Rosh Chodesh, the beginning of the month, is a special day, or two. The Shulchan Aruch (Orach Chaim 417) sites the custom for women to refrain from strenuous work, like laundry on Rosh Chodesh. There are those who don’t shave, get haircuts, or cut their nails, based on a decree of Rebbe Yehuda HaChasid. The Shulchan Aruch (Orach Chaim 419) says there is a mitzvah to enhance one’s meal on Rosh Chodesh. In many high school yeshivos they have a special Rosh Chodesh breakfast. From all this we find that the Jewish people treat the beginning of the month in an extra special manner. 
In fact, according to the Sforno in this week’s Torah portion of Pinchas there is a special reason of why this is so. The Torah, discussing the Musaf offering brought for Rosh Chodesh, states: “On your New Moons, you shall bring a burnt offering to Hashem: two young bulls, one ram, seven male lambs in their first year, unblemished” (Bamidbar 28:11). The Sforno points out “that there used to be a Jewish custom on Rosh Chodesh that made it considered extra holy in some way, as the pasuk in Shmuel Alef (20:19) testifies, ‘Where you hid yourself on the day of the deed.’ This pasuk was referring to the fact that they did not go into work on Rosh Chodesh. This is why the pasuk here associated Rosh Chodesh with the Jews, ‘your head of the months’. We don’t find this by the festivals. It doesn’t say by Shabbos, your Shabbos or by Shavuos, your Day of Bikkurim, or by Sukkos, your Sukkos. The reason for this custom is because it would seem that the success of the Jewish people in this world is in some way similar to the moon, which by itself does not have light accept from what it gets from something else, i.e. the sun.” (Click here for Hebrew text.)
We see from this Sforno that the concept of treating Rosh Chodesh as a special time or day for the Jewish people is a custom that dates back at least to the times of David and Yonatan, son of King Shaul, which the pasuk in Shmuel was referring to; but most definitely even before that. But what was so special about them not working on Rosh Chodesh? They didn’t work on the festivals and Shabbos either, as Hashem commanded, and doesn’t Chaza”l say greater is one who is commanded to do something and fulfills the command then one who is not commanded? Furthermore, we see throughout history how each Yom Tov was treated with extra care, with people going out of their way to get the best lulav and esrog set, beautifying their Sukkah, having elaborate seders on Pesach, etc. etc. So why in fact is Rosh Chodesh so special that Hashem and His Torah, which is not time-bound, foresaw that the Jewish People would decide not to work on Rosh Chodesh and treat it as a special day, any more than Shabbos and all the  Yom Tovim, so that the Torah calls it “Your New Months”?

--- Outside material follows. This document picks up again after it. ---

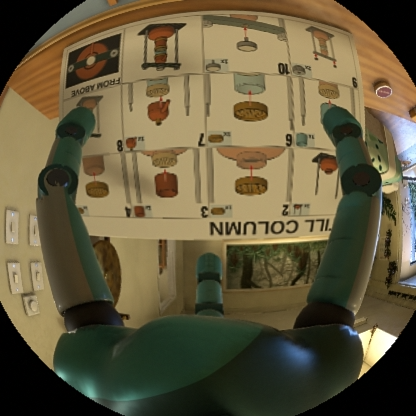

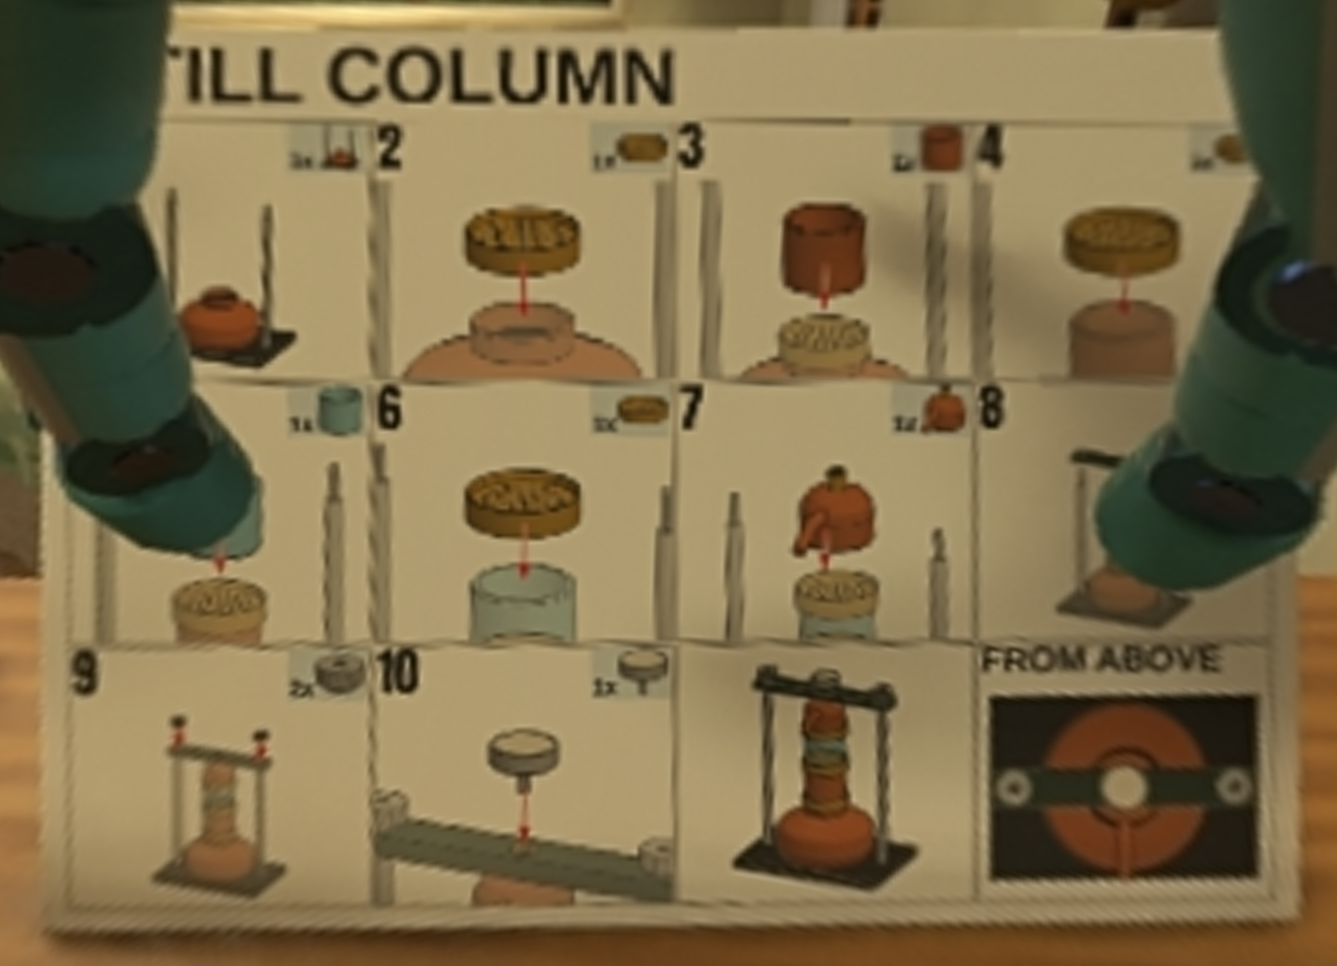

It is true that one who performs mitzvos because Hashem commanded him to is better than one who voluntarily performs mitzvos, because the one commanded is showing more dedication in following what he was told to do. However, that is not in contradiction with this, because no one was commanded to do anything by Rosh chodesh besides bring a Mussaf sacrifice. Hashem foresaw that because they all personally related to this time and made it very special for themselves to the extent that they chose to take a day or two off from work, depending on how many days Rosh Chodesh was that month and they made it festive and even sang partial Hallel to Hashem then they owned it and it’s  called ראשי חדשיכם, “your New Months” in the Torah.

We can glean from here a very important lesson, for Klal Yisrael as a whole was commended for taking to heart and treating with extra care the time of Rosh Chodesh. It makes sense that on a personal level, of course everyone should treat all mitzvos with the utmost importance and beautify them, but an individual has the ability and should try to find one mitzvah which he can relate to more than any other and make it his, own, make that mitzvah extra extra special, then it will be yours! 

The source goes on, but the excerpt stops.